FEHLEN WEGEN DEUTSCHLAND
: Alt, Bass und Tenor

Unser Bass ist kein Mann, sondern eine ältere Dame

Heute spielt Deutschland bei der Fußball-WM. Mich interessiert das zwar, aber nicht so sehr, dass ich deswegen die Chorstunde verpassen würde. Das Singen gibt mir Energie. Ich kann gar nicht so krank sein, dass ich mich da nicht hinschleppen würde. Aber ob heute überhaupt jemand kommen wird?

Unser Chorleiter hat mich angerufen und gefragt, ob ich dabei bin.
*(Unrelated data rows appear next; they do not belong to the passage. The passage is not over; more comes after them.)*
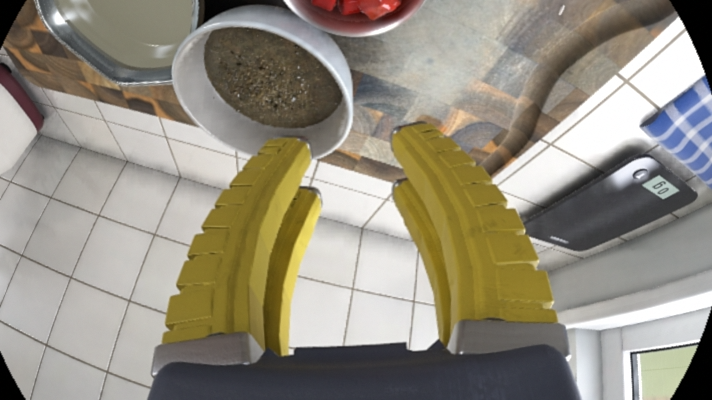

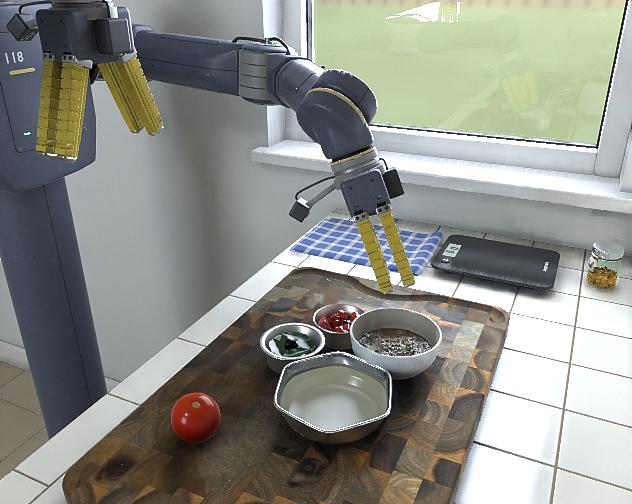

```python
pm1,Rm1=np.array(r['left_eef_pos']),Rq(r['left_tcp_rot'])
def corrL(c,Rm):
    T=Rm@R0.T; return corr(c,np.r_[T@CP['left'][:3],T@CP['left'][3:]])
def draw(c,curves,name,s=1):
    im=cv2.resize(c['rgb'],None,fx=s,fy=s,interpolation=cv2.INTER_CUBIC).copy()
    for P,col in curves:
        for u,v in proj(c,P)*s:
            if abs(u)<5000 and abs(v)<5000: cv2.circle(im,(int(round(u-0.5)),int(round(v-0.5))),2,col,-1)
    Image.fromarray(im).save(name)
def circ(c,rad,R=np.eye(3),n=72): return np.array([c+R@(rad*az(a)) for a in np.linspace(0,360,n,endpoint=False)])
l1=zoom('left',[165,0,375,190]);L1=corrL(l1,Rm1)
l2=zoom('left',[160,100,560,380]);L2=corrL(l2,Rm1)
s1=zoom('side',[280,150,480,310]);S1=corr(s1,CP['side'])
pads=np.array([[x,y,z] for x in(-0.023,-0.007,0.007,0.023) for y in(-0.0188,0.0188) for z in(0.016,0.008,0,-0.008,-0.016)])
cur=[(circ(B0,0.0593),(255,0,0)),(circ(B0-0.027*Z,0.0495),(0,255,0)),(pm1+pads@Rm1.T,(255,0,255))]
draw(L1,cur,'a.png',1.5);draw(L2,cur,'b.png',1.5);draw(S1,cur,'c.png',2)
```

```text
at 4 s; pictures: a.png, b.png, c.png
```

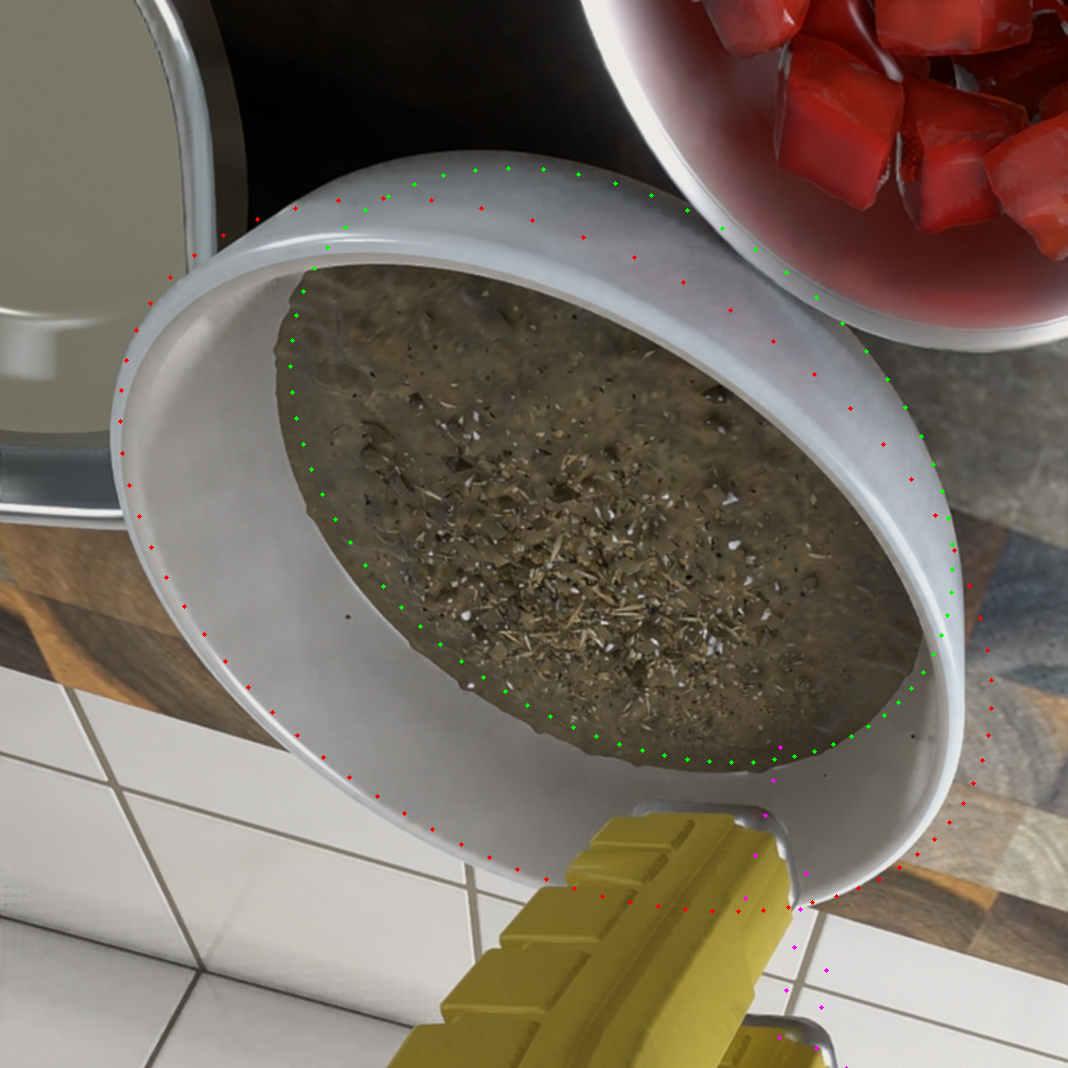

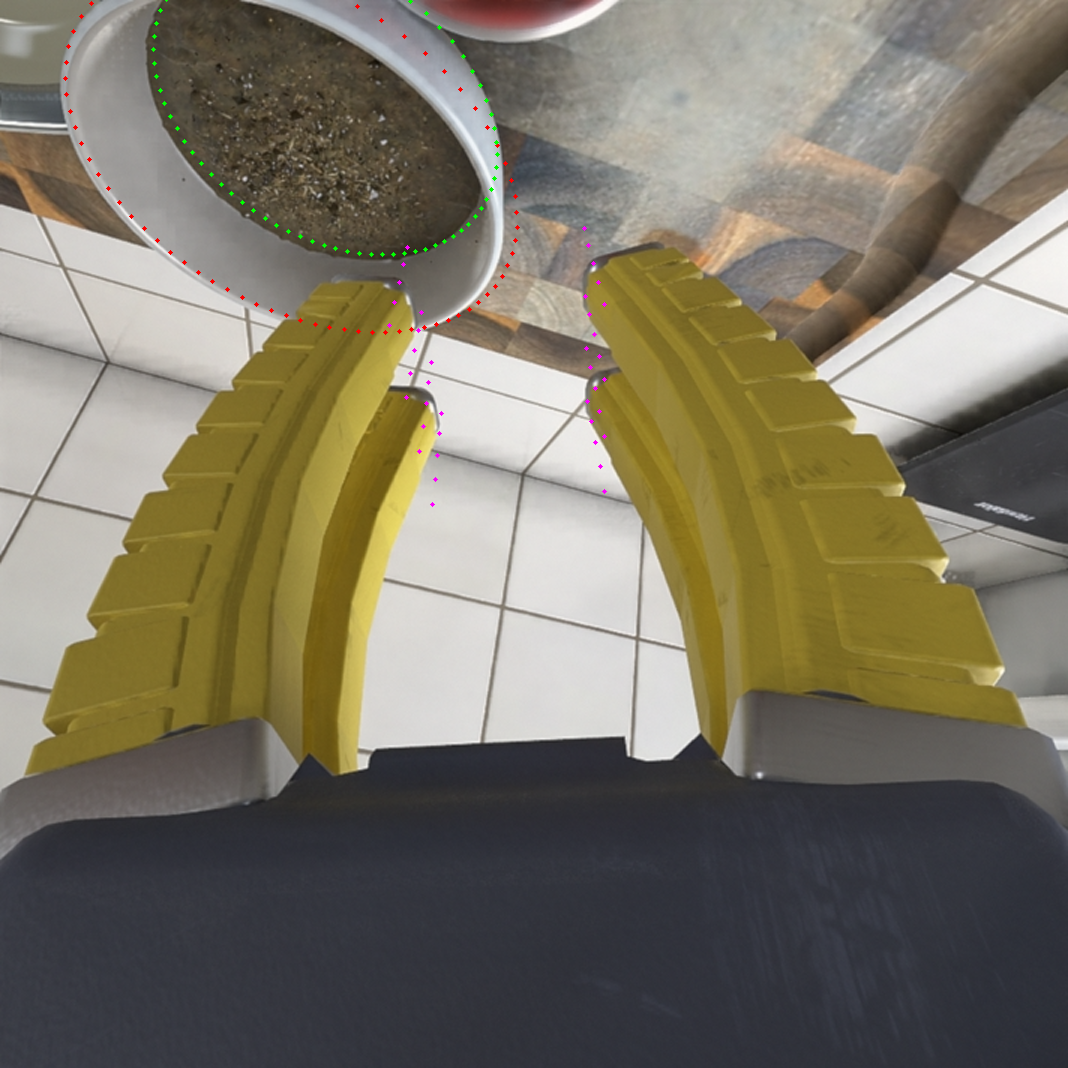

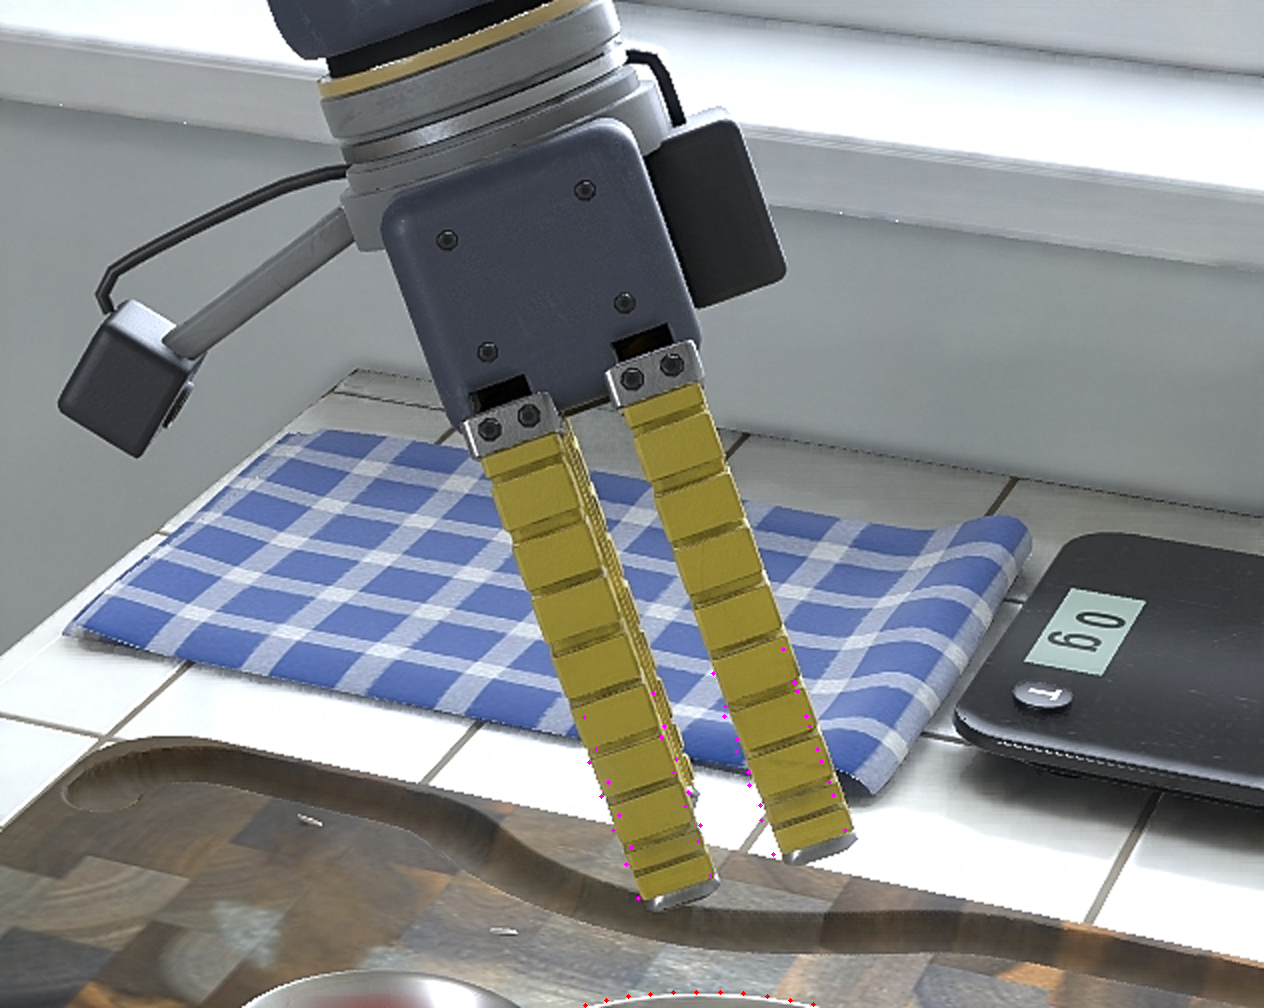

Dummerweise hat er nicht gesagt, ob sonst noch jemand sein Erscheinen angekündigt hat. Als ich im Probenraum ankomme, stehen immerhin ein paar Leute herum. Der Chorleiter grinst, als er sagt: „Wie ihr seht, sind nur die Sopranstimmen gekommen. Alt, Bass und Tenor sitzen vor der Glotze.“

Tatsächlich! Unser einziger Bass ist übrigens kein Mann, sondern eine ältere Dame mit Raucherstimme. Die fiebert also nun beim Fußball mit. „Super, ich kann heute den Sopran richtig aufeinander abstimmen“, meint der Chorleiter. Er übt gern mit jeder Stimmlage einzeln, um besser herauszuhören, ob jemand schief klingt.

Was singen wir denn heute? Bloß keine festliche Musik, zu spannungsgeladen ist die Atmosphäre. „Worauf habt ihr denn Lust?“, fragt der Chorleiter. Jemand schlägt den Kriminaltango vor, der passt, Fußball hat schon etwas von einem Krimi. Also singen wir ihn, und natürlich warten wir alle auf die dramatische Stelle, an der es heißt: „Da fällt ein Schuss.“ Es wäre zu schön, wenn es in genau diesem Moment ein Tor gäbe. Das aber passiert nicht.

Dreimal singen wir den Kriminaltango in der Hoffnung auf den Schuss zur passenden Zeit. Dann geben wir auf und wechseln zu „Mein kleiner grüner Kaktus“. Gerade als wir an die Stelle kommen, an der es heißt: „Und er sticht, sticht, sticht“, dröhnt es „Tor“, und Vuvuzelas tröten. Da waren sicher unsere fehlenden Stimmen dabei und noch Hunderte dazu.